None is worse than Irving, of course. His one-man act of subterfuge, a precious should-I-or-shouldn’t-I bit when it came to opting into the last year of his $36.5 million contract, is just the latest in a pattern of pathetic petulance. And even by Irving’s standards, his patently absurd explanation to The Athletic defied all boundaries of shame:

“Normal people keep the world going, but those who dare to be different lead us to tomorrow. I’ve made my decision to opt in. See you in the fall.”

Even for a serial phony like Irving, that is beyond belief, unless “daring to be different” can be interpreted as “I tried to muscle my way out of town but discovered that the only option for me — maybe — was taking a $6 million one-year deal with the Lakers.”

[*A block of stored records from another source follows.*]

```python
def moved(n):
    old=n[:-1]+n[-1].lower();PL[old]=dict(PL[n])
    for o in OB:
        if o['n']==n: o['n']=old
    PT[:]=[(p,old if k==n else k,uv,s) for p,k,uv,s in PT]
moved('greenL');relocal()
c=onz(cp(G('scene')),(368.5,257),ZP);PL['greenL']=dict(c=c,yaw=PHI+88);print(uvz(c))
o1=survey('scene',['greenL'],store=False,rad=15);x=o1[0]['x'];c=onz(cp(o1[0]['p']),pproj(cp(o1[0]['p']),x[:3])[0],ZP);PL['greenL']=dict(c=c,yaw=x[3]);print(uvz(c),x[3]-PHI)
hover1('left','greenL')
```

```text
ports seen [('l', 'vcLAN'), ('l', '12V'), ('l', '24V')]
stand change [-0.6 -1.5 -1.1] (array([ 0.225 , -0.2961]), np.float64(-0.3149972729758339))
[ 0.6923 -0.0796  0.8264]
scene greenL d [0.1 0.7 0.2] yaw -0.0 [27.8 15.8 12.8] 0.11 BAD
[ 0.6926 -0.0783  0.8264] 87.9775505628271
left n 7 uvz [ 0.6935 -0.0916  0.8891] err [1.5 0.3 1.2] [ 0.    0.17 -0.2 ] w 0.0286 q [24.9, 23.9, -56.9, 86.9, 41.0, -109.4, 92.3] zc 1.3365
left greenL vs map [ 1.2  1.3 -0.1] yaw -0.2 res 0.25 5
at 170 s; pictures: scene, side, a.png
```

He will lead the Nets toward tomorrow with $31 million more than that.

Talk about a profile in courage.

Kyrie Irving
Getty Images

So the Nets — or at least that portion of the organization that Irving identifies as “normal” — will hold their noses and welcome Irving back after winning this stare-down, and take one more crack at the Eastern Division code. This was always the most hopeful scenario for the Nets if they remain steadfast in following through, to the endgame, their decision in July 2019 to go big-game hunting, bringing on Irving and Kevin Durant.

Of course, every time you mention this you must add this qualifier: “assuming Irving doesn’t wander off the reservation too often.” It is the annual surcharge for Irving’s services, something that was already well established in Cleveland and Boston.

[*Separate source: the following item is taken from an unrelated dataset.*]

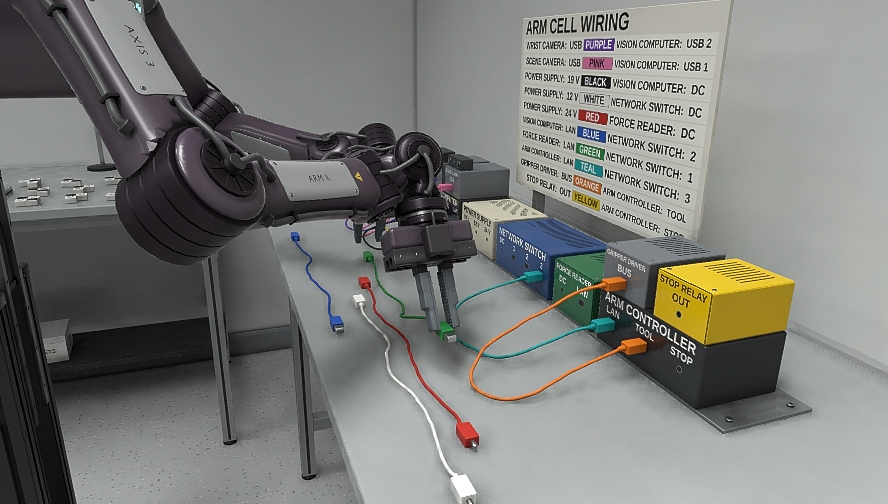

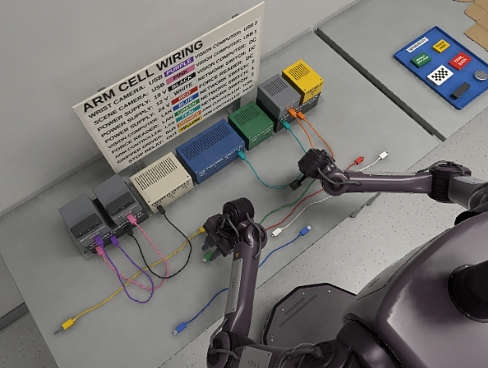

The pity of this, of all of this, is that once again Durant is forced to take a front-row seat to the Irving freak show. All Durant has done is his job: consistently, quietly and excellently. There have been some social media hiccups, and a few media skirmishes, but in three years (and two seasons) with the Nets he has shown up on time, played hard, and played as well as anyone in the NBA.

He is 28.7 points, 7.3 rebounds and 6.8 assists across 90 games as a Net. He is in the rarefied 40/50/90 shooter’s club as a Net (specifically: 40.9 percent from 3-point range; 52.5 overall; 90.0 from the line). If the Celtics contained him in the playoffs this year (if you can call a 26.3-point average “contained”), it should be remembered that a year earlier, with Irving out and Harden hobbled, he did his damnedest to keep the Nets viable in the playoffs, averaging 34.3 points, shooting 51.4 percent.

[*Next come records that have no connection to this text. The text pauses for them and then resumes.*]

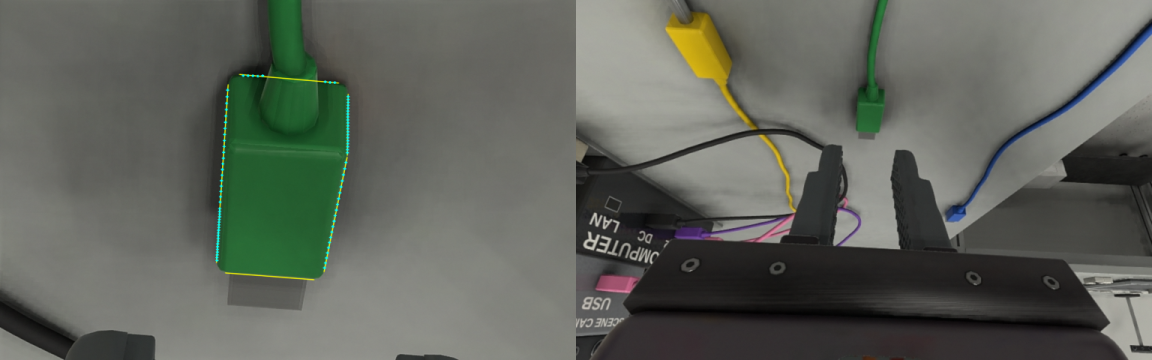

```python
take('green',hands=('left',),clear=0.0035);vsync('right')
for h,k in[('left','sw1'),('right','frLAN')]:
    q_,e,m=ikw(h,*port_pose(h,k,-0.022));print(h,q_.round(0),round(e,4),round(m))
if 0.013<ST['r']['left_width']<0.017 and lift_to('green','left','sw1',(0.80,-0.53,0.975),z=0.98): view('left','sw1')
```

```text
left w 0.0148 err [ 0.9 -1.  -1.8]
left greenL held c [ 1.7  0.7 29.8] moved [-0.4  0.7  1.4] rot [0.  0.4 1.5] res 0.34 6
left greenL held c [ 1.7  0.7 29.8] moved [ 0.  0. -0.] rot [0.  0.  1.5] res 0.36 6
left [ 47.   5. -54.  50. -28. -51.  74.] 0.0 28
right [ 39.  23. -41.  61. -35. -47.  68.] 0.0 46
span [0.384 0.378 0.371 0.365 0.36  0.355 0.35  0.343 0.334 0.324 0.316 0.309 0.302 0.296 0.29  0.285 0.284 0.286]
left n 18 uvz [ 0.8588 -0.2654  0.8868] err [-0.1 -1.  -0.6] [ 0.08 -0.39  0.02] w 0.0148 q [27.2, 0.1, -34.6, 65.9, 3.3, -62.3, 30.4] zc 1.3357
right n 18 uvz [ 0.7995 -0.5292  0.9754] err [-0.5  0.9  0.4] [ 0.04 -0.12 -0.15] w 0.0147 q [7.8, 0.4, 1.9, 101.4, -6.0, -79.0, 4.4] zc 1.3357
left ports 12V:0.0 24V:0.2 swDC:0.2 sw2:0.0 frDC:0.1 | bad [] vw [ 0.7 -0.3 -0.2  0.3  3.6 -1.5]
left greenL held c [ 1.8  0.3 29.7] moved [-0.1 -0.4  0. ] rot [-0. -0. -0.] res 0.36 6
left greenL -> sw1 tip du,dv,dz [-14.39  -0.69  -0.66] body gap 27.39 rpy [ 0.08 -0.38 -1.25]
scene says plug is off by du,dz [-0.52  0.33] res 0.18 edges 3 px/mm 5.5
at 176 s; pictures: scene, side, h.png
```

Surrounded by surfeit of snowflakes, Durant has been a pillar of quiet reliability.

For the good of the team, for the sanctity of the chase, he will surely do so again this year. He has steadfastly refused to criticize Irving for any of his quirks and peculiarities. He has been a trusted wingman even when Irving has broken formation.

Kevin Durant and Kyrie Irving
Corey Sipkin

And what has he gained for that? He watched his old crew in Golden State win a title without him. He’s lost two of the three playoff series he’s played as a Net. He had to listen to Charles Barkley say, with some merit, that “before KD gets that great respect from all the old heads, he’s going to have to win a championship as the bus driver.”

If the Nets are indeed going to fulfill their promise, it will be because Durant seizes this team’s narrative as well as its soul. It will be on him — not Nash, not Marks, not Tsai — to rein Irving in. He really does need to drive the bus. He should want to drive the bus, should want to steer it with the Nets, and if he can get them there that bus would sit forever alongside Ralph Kramden’s Bus 2969 for eternal status among Brooklyn buses.

With or without the worst actor in the NBA as his running mate.